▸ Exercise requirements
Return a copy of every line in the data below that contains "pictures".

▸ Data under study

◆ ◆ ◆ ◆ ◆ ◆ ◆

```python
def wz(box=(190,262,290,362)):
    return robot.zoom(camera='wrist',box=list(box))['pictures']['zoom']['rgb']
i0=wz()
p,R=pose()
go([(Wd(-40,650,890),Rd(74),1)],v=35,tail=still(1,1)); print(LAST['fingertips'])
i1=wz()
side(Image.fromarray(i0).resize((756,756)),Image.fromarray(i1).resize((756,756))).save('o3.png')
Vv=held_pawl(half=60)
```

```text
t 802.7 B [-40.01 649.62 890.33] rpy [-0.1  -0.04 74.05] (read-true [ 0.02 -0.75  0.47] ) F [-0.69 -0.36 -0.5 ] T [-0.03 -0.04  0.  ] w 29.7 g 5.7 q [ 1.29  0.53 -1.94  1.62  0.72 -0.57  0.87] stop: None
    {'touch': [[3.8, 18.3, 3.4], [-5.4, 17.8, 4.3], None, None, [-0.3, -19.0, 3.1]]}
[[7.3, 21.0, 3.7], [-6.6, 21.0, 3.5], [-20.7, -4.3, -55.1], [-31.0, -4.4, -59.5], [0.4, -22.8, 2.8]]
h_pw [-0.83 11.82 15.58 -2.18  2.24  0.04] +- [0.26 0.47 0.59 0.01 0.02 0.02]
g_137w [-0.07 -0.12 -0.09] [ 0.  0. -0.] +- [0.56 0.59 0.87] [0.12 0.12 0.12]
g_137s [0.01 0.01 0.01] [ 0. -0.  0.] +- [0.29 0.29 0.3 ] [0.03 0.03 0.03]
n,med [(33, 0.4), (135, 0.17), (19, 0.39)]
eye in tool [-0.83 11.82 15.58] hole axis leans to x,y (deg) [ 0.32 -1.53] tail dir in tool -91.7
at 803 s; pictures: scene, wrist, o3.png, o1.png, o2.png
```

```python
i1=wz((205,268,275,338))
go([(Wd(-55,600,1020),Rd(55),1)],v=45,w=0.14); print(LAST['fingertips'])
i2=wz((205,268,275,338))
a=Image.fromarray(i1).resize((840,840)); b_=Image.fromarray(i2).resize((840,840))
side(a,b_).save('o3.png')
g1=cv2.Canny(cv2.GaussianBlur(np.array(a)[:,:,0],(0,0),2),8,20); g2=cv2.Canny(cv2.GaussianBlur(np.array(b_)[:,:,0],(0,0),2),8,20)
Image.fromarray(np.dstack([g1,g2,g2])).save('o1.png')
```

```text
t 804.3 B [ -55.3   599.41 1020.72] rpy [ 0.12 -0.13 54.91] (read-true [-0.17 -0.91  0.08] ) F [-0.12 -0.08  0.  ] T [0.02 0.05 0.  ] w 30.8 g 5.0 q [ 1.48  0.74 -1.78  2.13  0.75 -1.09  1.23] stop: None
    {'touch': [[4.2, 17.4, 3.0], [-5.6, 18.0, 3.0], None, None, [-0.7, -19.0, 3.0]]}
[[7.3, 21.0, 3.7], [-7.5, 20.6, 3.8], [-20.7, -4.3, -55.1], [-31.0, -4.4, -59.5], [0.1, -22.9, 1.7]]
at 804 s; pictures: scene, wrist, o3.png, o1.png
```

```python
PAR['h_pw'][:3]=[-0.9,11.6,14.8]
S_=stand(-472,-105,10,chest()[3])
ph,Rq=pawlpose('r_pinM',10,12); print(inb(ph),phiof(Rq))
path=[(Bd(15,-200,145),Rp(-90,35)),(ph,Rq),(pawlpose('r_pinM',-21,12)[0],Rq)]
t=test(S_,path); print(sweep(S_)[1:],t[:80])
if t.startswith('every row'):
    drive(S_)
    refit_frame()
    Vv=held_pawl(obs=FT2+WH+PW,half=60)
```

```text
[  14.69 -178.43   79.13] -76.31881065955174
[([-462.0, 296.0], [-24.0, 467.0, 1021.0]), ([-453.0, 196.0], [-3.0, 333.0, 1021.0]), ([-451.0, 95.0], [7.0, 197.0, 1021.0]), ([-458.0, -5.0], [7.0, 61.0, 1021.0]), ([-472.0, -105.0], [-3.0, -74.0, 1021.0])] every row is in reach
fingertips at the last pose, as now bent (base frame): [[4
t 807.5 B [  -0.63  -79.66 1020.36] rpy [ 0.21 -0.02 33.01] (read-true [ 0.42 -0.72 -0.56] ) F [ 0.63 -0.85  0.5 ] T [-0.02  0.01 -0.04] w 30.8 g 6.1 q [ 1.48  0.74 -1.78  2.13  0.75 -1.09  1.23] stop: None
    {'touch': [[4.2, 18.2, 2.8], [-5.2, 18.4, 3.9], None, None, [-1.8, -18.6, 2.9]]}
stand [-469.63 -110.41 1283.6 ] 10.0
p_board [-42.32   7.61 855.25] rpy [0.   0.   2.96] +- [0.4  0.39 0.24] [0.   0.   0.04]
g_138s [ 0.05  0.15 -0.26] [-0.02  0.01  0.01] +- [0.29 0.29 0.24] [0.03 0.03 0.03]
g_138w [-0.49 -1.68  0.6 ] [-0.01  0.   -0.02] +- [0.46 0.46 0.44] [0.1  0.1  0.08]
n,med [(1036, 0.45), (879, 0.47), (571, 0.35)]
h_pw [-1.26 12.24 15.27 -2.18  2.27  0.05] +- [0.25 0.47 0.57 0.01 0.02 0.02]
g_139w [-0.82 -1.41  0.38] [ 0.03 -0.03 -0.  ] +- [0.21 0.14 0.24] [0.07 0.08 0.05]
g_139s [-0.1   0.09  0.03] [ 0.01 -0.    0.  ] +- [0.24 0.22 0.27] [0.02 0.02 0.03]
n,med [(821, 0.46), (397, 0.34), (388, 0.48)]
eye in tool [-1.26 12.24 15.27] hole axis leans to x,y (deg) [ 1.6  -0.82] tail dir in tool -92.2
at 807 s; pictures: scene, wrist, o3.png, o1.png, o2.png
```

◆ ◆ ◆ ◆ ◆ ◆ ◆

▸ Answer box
    return robot.zoom(camera='wrist',box=list(box))['pictures']['zoom']['rgb']
at 803 s; pictures: scene, wrist, o3.png, o1.png, o2.png
at 804 s; pictures: scene, wrist, o3.png, o1.png
at 807 s; pictures: scene, wrist, o3.png, o1.png, o2.png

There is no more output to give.